Age of cannabis use onset and adult drug abuse symptoms : a prospective study of common risk factors and indirect effects
Article [Accepted Manuscript]
Is part ofCanadian journal of psychiatry = Revue canadienne de psychiatrie ; vol. 63, no. 7, pp. 457-464.
- Université de Montréal. Faculté des arts et des sciences. Département de psychologie
- Université de Montréal. Faculté des arts et des sciences. École de psychoéducation
- Université de Montréal. Faculté de médecine. Département de pédiatrie
- Université de Montréal.
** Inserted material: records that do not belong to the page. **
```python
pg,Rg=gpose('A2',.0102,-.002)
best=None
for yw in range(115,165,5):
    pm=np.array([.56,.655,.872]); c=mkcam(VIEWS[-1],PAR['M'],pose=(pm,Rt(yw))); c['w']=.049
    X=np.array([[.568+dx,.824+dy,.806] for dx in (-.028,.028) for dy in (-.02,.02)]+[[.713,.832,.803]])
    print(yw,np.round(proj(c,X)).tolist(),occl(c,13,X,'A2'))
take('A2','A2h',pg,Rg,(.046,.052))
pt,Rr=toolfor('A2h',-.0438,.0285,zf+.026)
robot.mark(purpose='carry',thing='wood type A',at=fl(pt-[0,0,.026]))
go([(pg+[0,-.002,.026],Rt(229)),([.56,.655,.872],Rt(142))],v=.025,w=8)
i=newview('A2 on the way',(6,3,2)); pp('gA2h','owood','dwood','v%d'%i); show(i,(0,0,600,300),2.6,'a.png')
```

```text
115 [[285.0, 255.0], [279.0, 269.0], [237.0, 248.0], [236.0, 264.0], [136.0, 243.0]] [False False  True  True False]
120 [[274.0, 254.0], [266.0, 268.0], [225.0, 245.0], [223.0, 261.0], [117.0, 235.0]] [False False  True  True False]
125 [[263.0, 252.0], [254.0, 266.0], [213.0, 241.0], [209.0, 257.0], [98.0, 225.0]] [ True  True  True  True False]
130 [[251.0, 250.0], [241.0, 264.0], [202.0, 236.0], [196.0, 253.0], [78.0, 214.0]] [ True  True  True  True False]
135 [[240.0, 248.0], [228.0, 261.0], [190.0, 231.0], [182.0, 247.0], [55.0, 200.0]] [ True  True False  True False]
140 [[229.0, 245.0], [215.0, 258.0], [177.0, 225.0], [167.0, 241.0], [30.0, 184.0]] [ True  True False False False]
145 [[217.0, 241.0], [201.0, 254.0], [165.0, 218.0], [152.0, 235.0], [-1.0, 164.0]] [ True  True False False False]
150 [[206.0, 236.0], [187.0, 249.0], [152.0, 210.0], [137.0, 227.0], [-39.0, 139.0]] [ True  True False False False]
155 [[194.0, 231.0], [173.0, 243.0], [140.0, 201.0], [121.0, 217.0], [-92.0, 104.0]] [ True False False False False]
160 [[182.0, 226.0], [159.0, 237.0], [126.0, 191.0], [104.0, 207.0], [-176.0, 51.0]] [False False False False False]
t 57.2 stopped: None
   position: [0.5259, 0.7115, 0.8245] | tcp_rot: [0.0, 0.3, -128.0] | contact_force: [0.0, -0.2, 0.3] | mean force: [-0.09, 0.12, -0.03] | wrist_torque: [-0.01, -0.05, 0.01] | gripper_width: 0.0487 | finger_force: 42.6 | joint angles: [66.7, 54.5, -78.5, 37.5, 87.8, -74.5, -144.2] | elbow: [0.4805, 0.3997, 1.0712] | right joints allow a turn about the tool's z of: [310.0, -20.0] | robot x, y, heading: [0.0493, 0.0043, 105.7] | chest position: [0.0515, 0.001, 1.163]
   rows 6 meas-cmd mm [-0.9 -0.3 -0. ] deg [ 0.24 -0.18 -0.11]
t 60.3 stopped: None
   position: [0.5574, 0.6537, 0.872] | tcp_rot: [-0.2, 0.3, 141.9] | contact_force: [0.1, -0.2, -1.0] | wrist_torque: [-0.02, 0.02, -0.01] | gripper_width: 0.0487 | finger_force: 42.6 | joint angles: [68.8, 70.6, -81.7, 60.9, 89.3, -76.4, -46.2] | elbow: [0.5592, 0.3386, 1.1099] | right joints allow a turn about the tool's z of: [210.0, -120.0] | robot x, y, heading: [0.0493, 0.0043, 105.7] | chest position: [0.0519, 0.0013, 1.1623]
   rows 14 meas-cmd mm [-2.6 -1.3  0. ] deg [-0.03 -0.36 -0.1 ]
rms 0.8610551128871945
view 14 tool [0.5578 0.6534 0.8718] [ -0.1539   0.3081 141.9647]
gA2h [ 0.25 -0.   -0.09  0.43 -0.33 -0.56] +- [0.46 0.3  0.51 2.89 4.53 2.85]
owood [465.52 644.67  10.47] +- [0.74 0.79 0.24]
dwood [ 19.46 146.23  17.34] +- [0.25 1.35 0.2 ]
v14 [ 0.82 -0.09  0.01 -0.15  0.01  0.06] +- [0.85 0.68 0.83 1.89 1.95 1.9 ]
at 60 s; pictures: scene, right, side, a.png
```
Faculté de médecine. Département de psychiatrie et d'addictologie
Objective: The present study examined (1) whether the associations between cannabis use (CU) age of onset and drug abuse by 28 years remain when controlling for risk factors in childhood, adolescence and early adulthood; and (2) developmental pathways from early risk factors to drug abuse problems. Method: Participants from a longitudinal sample of low SES boys (N=1030) were followed from 6 to 28 years. Self-reported CU onset between 13 and 17 years of age and drug abuse symptoms by 28 years were examined. Results: The odds of developing any drug abuse symptoms by 28 years were reduced by 31% for each year of delayed CU onset (OR = 0.69). Cannabis, alcohol and other drug frequency at 17 years mediated this association. Still, even when taking that frequency of use into account, adolescents who started using cannabis before 15 years were at higher risk of developing drug abuse symptoms by age 28. Significant indirect effects were found from early adolescent delinquency and affiliation with deviant friends to drug abuse symptoms at 28 years through CU age of onset and substance use frequency at 17 years. Conclusions: Results suggest more clearly than before that prevention programs should aim at delaying CU onset in order to prevent or reduce drug abuse in adulthood. Furthermore, prevention programs targeting delinquency and/or affiliation with deviant friends in childhood or early adolescence could indirectly reduce substance abuse in adulthood without addressing substance use specifically.